E3 2010

Anteprima X-Com

Il lato oscuro e segreto del Secondo Dopoguerra americano

anteprima X-Com
Articolo a cura di
    Disponibile per:
  • Xbox 360
  • Ps3
  • Pc
Lorenzo Lorenzo "Kobe" Fazio ama il basket, o per meglio dire i Los Angeles Lakers, l’Hip Hop e il teatro. Dopo aver rincorso la carriera del finto regista, dal 2007 si spaccia anche per finto esperto di videogiochi scrivendo su Everyeye.it. Lo appassionano le belle storie e gli stili visivi ricercati. Cercatelo su Twitter e su Google Plus.

XCOM cambia pelle...ancora

Si dice spesso che nel modo con cui viene presentato un prodotto sia insito buona parte del successo o del fallimento dello stesso. Ritrovandoci seduti nel mezzo di una perfetta riproduzione di una cucina anni 50, con elettrodomestici e mobili del tempo, su una cosa non abbiamo più avuto alcun dubbio: 2K punta forte su questo titolo. Nella saletta-cucina installata nello stand del publisher americano durante l’E3 appena conclusosi, abbiamo avuto modo di vedere come gli sviluppatori hanno deciso di stravolgere completamente il brand di XCOM. Nato nel lontano 1993 come strategico, evolutosi poi come simulatore di volo interspaziale, 2K Marin Studio ha oggi deciso di riproporlo come sparatutto arricchito da deboli elementi RPG.
Fortunatamente la cura riposta nella fedele riproduzione della cucina non voleva essere fonte di distrazione per evidenti lacune del videogioco. Tutt’altro: questo reboot di XCOM non ci ha solo convinto, ma incuriosito a scoprirne presto la versione finale che dovrebbe giungere nei negozi in un imprecisato mese del prossimo anno.

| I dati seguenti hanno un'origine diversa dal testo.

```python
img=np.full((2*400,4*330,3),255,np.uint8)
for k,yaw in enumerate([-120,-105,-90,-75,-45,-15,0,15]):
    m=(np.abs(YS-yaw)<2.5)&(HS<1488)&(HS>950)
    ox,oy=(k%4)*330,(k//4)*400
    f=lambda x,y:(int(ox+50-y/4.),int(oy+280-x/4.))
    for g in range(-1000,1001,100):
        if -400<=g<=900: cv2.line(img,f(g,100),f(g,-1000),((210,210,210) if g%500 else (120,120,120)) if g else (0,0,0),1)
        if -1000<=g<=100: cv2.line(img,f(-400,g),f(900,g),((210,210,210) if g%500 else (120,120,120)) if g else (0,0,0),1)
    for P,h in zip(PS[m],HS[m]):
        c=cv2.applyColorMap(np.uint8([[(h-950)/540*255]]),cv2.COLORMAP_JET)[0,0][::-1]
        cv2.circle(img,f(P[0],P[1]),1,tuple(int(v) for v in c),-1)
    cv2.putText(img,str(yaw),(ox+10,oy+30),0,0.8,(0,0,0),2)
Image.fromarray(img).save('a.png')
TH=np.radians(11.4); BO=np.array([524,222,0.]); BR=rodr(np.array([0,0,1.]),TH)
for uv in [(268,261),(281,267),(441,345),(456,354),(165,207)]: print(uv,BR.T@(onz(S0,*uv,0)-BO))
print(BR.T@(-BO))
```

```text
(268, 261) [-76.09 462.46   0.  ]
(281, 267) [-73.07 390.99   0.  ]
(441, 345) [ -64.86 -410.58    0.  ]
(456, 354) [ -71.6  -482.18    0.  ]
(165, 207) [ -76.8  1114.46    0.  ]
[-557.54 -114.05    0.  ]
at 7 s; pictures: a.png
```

Un po’ Man In Black un po’ un poliziesco d’altri tempi

La trama che sottende il videogioco è tanto semplice quanto fascinosa. Gli Stati Uniti del secondo dopoguerra vivono un momento di splendore economico e culturale. E’ in questo frangente che a tutti gli effetti lo stato dello Zio Sam prende il controllo del pianeta imponendo standard e modus vivendi. Tuttavia non è tutto oro quello che luccica. Pur mantenendo l’aurea di stato perfetto agli occhi stranieri, gli USA stanno vivendo un dramma interno, un mistero che deve essere svelato agendo nell’ombra e nella più totale discretezza. L’XCOM è un ente federale che agisce in via segreta e deve far fronte all’oscura sparizione di decine e decine di cittadini americani apparentemente attaccati da forze aliene. Nel corso dell’avventura vi muoverete nei panni di William Carter una delle teste più importanti dell’XCOM, incaricato di risolvere il mistero e salvare più vite possibile.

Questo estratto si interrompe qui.